Giovanni Giacomo Panciroli (1587 - 3 September 1651) was an Italian Catholic Cardinal and Cardinal Secretary of State.

==Life==
Panciroli was born in 1587 in Rome and was educated there, receiving a doctorate utroque iure in 1605. He became an advocate to the Roman Curia and then accompanied Giovanni Battista Pamphili (later Pope Innocent X) during his service as nuncio to Naples and Spain. When he returned to Rome, he entered the service of the Barberini (Francesco and Antonio, nephews of Pope Urban VIII). He became chamberlain to the Pope and superintendent of the house of Cardinal Francesco Barberini. In 1632, he became auditor of the Sacred Roman Rota.

In 1641, he was appointed Latin Patriarch of Constantinople; a position he held until 1643. Paniciroli was consecrated bishop on January 12, 1642 in the church of Santa Maria in Vallicella, in Rome and named nuncio extraordinary to Spain on January 18, 1642.

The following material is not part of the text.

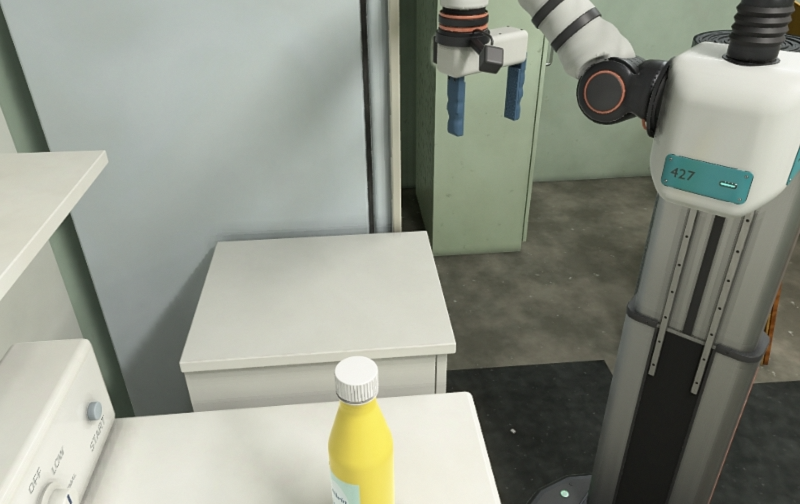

Panciroli was elevated to cardinal on 13 July 1643 by Pope Urban VIII and was installed as Cardinal Priest at the Basilica of Santo Stefano Rotondo. The following year, Pope Urban died and Panciroli participated in the Papal conclave of 1644 which elected Pope Innocent X.

==Secretary of State==
Upon Pope Innocent's election in September 1644, Panciroli was appointed Cardinal Secretary of State, which duties he shared with the Pope's Cardinal-Nephew Camillo Francesco Maria Pamphili until in January 1647 Pamphili resigned his cardinalate to marry Olimpia Aldobrandini. The resignation increased Panciroli's role, which enjoyed an authority in the Curia unusual for a minister not a blood relative of the Pope, even for a secretary of state, a position still far from taking on the importance that would later have. At the same time, he had to contend with the significant influence Donna Olimpia held with her brother-in-law, the pope. This situation periodically impeded the efficient operation of the curia.

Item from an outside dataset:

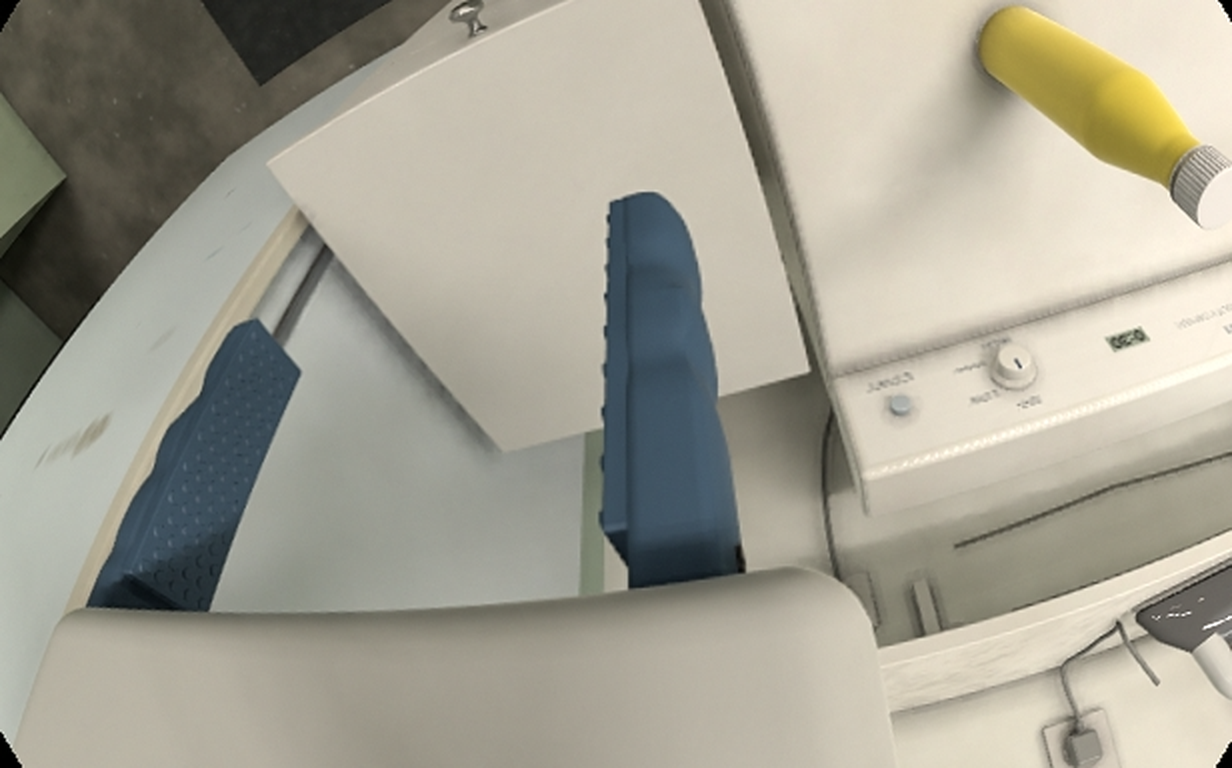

When Innocent X asked the Secretary of State for a recommendation regarding a replacement for his woefully incompetent Cardinal-nephew, Francesco Maidalchini. Pancirolo suggested his secretary, Camillo Astalli, a distant relative by marriage to Olympia. Although continuing to enjoy the unconditional esteem of the pope, this raised the ire of the Pamphili family and their associates. Constant attacks combined with declining health contributed to a progressive loss of authority in the Curia.

Panciroli died on 3 September 1651 at the Quirinal Palace in Rome. Upon Panciroli's death, the position was filled by Fabio Chigi who was later elected to the papal throne as Pope Alexander VII.